Hier oben auf dem Gorgisenberg, wo Mathilde Zimmermann mit ihrer Familie zuhause ist, umgeben von nichts als Wald und Wiese und mit einem traumhaften Blick hinunter ins Tal – hier oben ist die Welt für Kinder in Ordnung. Andernorts jedoch ist das unter Umständen nicht der Fall, täglich kommen hierzulande 40 Missbrauchsfälle zur Anzeige, als noch wesentlich höher wird die Dunkelziffer eingeschätzt. Deswegen sitzt die »Stark«-Vorsitzende mit einer Gleichgesinnten an einem großen Tisch im Wintergarten, gemeinsam malen die beiden ein weißes X nach dem anderen.
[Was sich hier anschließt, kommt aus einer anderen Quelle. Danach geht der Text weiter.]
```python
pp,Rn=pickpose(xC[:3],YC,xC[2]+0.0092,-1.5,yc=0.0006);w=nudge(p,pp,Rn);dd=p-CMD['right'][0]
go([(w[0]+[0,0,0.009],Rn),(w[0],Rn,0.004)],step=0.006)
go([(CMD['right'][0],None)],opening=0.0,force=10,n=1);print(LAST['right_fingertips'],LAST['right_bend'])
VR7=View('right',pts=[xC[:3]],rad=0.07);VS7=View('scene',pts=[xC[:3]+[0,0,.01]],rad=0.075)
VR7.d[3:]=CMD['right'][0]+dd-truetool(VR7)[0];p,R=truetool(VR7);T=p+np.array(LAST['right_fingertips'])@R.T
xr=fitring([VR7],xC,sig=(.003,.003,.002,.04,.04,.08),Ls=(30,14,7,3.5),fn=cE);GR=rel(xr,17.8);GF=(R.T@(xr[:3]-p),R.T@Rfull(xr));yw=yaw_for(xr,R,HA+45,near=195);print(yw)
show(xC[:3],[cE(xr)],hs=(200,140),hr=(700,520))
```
Denn dieses wichtige Erkennungszeichen fehlt auf dem grünen Untergrund des Vereinslogos – ausgerechnet auf dem frisch gedruckten Flyer für den im Juli stattfindenden großen »Kindermutmachtag«. Doch wozu gibt es weißen Edding, Augenmaß und eine ruhige Hand – die beiden Frauen lassen sich nicht entmutigen. Weder davon, noch von der Tatsache, dass bislang »kaum ein Verein bei uns in der Region ein vernünftiges Schutzkonzept gegen den Missbrauch von Kindern und Jugendlichen hat«, so Mathilde Zimmermann. Obwohl ein 2015 in Kraft getretenes Bundesgesetz genau dies vorschreibt.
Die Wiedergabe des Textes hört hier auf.